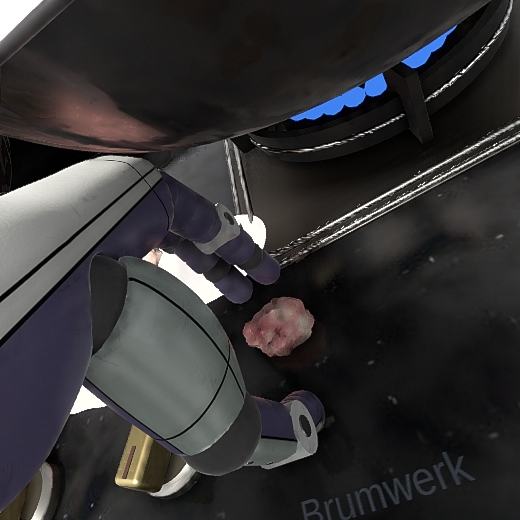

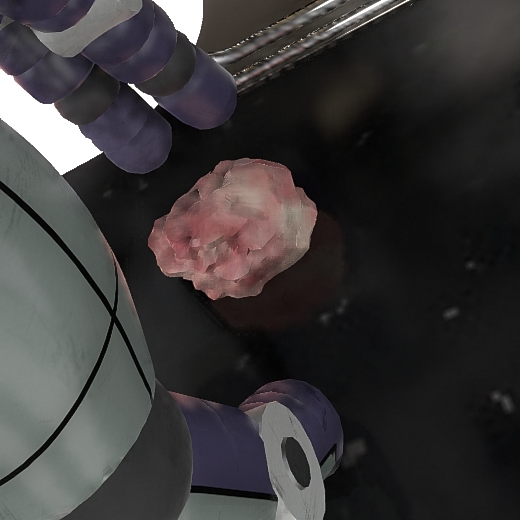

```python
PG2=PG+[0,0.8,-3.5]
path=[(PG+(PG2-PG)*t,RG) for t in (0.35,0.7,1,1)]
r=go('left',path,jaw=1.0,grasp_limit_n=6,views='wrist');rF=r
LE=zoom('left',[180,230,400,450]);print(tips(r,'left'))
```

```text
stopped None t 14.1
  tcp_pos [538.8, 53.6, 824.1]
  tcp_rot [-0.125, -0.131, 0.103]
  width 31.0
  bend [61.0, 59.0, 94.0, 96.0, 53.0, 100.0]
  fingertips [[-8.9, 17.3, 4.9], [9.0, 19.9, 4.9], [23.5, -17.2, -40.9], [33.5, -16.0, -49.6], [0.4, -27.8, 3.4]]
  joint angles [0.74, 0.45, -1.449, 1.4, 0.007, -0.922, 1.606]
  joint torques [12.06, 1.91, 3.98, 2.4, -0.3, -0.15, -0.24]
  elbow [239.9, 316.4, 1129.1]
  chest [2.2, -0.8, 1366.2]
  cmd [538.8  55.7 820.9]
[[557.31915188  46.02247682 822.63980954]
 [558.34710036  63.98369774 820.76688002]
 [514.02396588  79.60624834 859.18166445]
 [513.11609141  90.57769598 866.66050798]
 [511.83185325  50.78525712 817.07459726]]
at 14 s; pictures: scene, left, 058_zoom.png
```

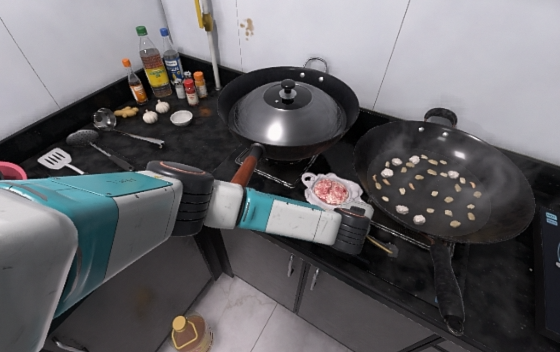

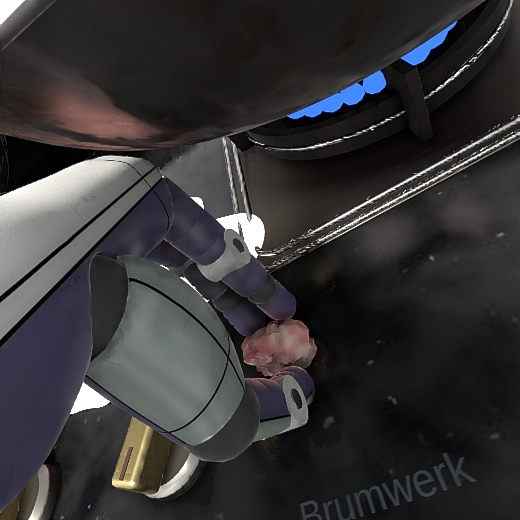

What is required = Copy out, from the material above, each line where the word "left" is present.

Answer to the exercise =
r=go('left',path,jaw=1.0,grasp_limit_n=6,views='wrist');rF=r
LE=zoom('left',[180,230,400,450]);print(tips(r,'left'))
at 14 s; pictures: scene, left, 058_zoom.png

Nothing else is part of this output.